Peut-être aussi que le manque, s’il appelle au désir, est déjà un changement en puissance…
Dans ce numéro se sont donc logés des textes couleur printemps. Écrits par les élèves auxquels je donnais ce cours. Non par bonté d’âme ni par dépit mais bien parce que pour gagner ma croûte, c’est ce que je sais faire de mieux, transmettre l’étonnement de la pensée et du doute dans les jalons posés par l’histoire des idées.
« Je désire parce que je suis une fille.
Pourtant on ne peut pas tout avoir et il faut limiter ses désirs,
Et on a peur d’être déçu.
Il faudrait faire plus attention à l’environnement,
Pour que je puisse bien m’amuser en ville. »
« Je désire parce que je suis.
Pourtant je ne suis pas un animal
Et je veux aller vivre quelque part où je vivrai heureuse et tranquille (si possible dans un trou d’Hobbit).
Il faudrait pouvoir faire ce qu’on a envie,
Pour que tout se passe mieux dans le monde.
Finalement, j’ai passé une bonne soirée malgré ma tristesse. »
« Je désire parce que je suis un être humain.

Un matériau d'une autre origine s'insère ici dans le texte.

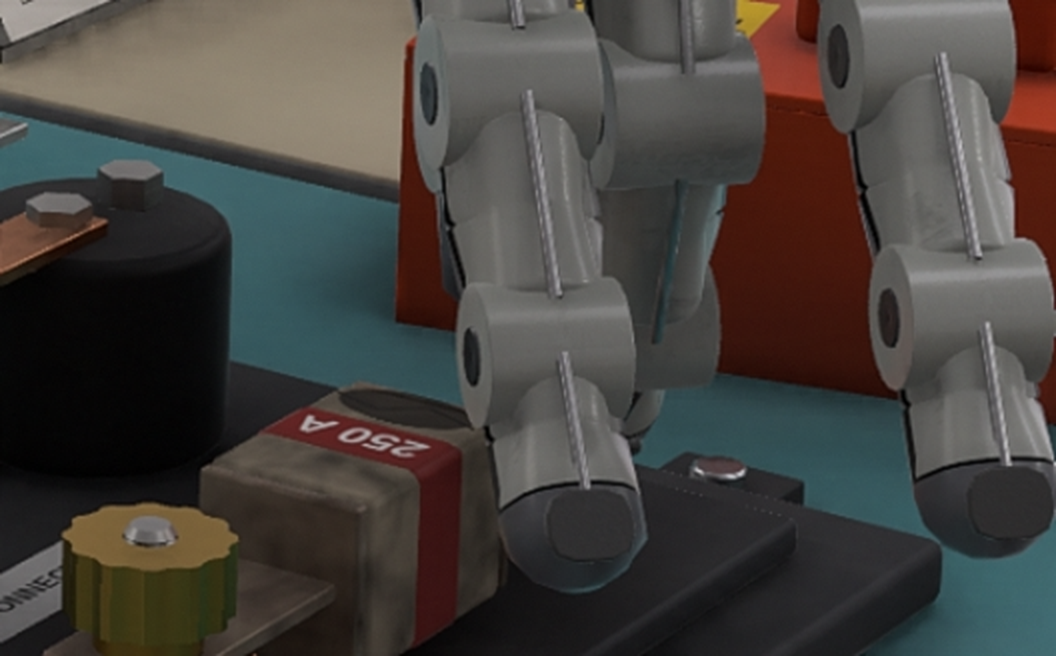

Pourtant, on a pas toujours ce qu’on veut,
Et alors, j’arrive à me contrôler.
Il faudrait légaliser la vente de cannabis
Pour que personne ne soit déçu.
Finalement, la vie devrait être plus simple. »
« Je désire voyager parce que ça me permet de m’évader.

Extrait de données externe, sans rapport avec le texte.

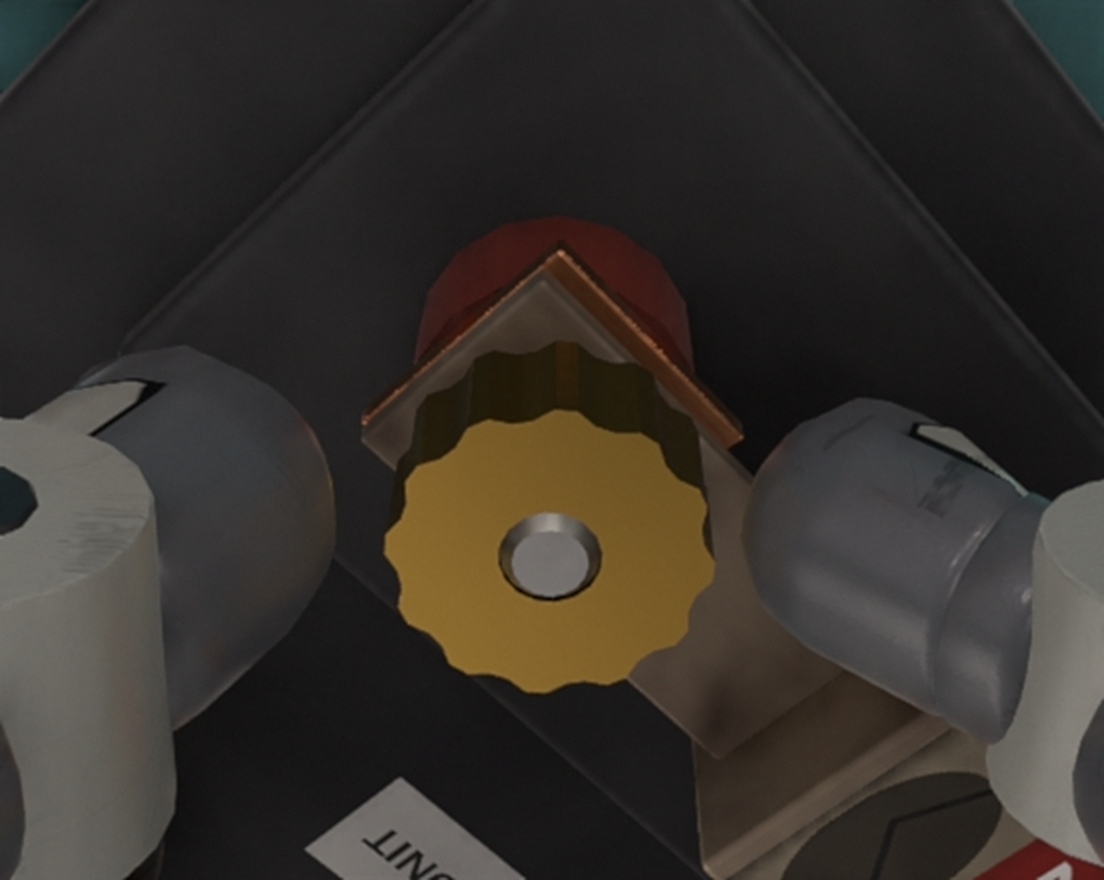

Pourtant, le désir peut avoir différentes significations
Et c’est dommage.
Il faudrait que les gens arrêtent d’être jaloux
Pour que tout le monde soit heureux.
Finalement, c’est peut-être mieux comme ça. »
1. Les textes encadrés ont été rédigés par les élèves suite à un atelier proposé par Prospective Jeunesse sur la thématique du désir.